Hi, this is the awkward first post with the rules and everything!

You can join the story by inserting yourself into the story. If you don't know how to do this, PM me and I'll help you out!

There are no character profiles here. Anything that is absolutely imperative to know about the character, you should include in your first story post and anything that is notable about your character, you should explain in your subsequent posts. So basically, I want you to develop your characters. So, if it's absolutely imperative to know that the person has brown eyes, brown hair, is 23 years old, has a small tattoo over her eye and a big tattoo on her butt, combine that in your introductory post. If it comes out as a crappy info dump, then you probably wrote too much.

You are free to make Mary Sue and Gary Stu characters, but please expect that these characters will not remain perfect for long. They won't. Trust me on this.

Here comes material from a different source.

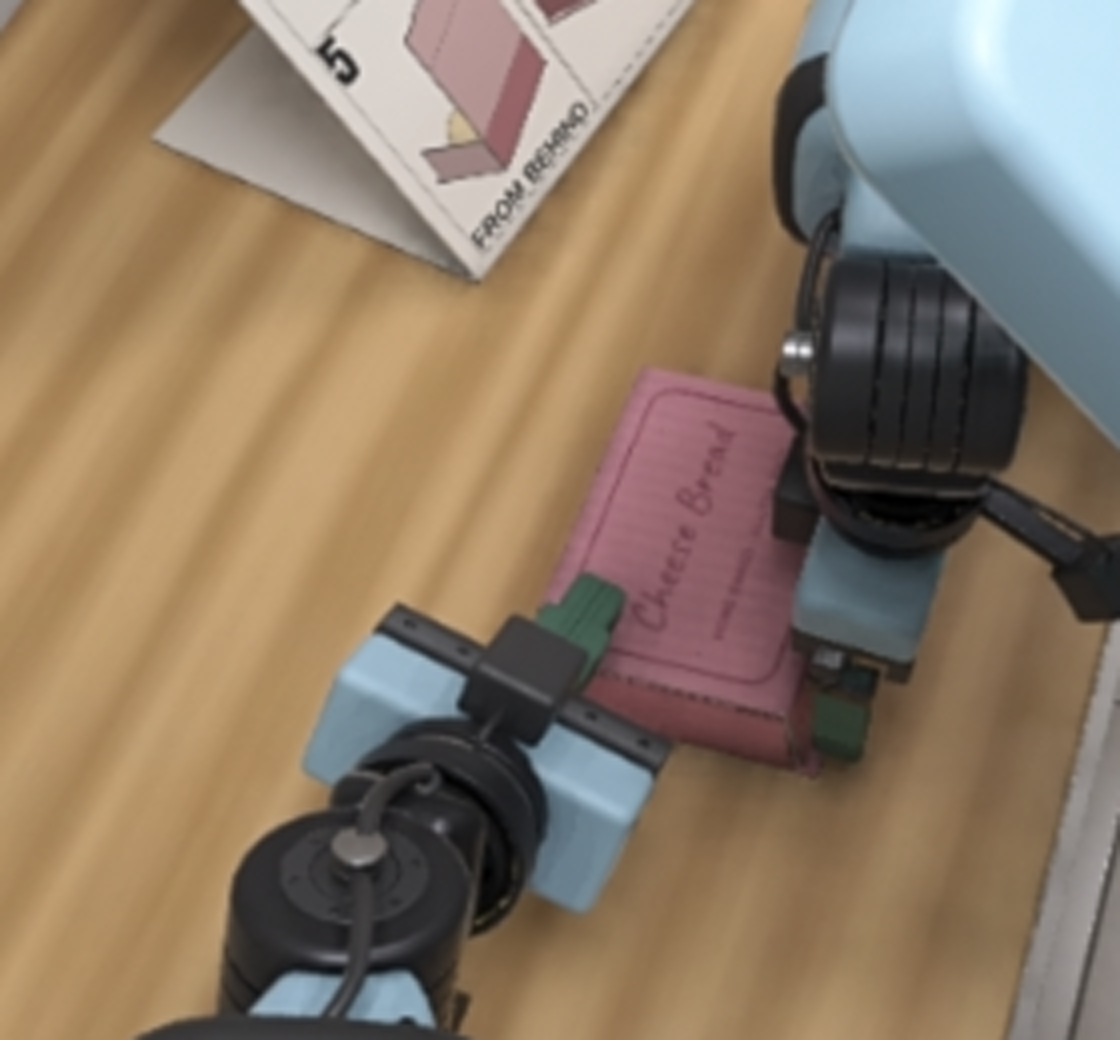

On a similar note, reclusive, psychopath loners who wear long black cloaks and laugh manically at the moon without actually interacting with any of the other characters would probably feel quite out of place in this storybook, so you should probably stick with emo poetry with the usual black roses and bleeding souls.

All levels of writing are accepted here!

There are an unlimited amount of characters and you can join whenever (though you are expected to know what has happened in the storybook). However, as there are no predefined slots, you will have to create your character completely. If you need any help on this, contact me.

If you want to join, you'll probably want to read what has happened first. However, if you have to go away for a while and the come back are overwhelmed by all the posts, then just contact me or one of the other writers and we'll be happy to fill you in.

Keep it in first person, please, and don't forget to put the name of your character in bold above your post.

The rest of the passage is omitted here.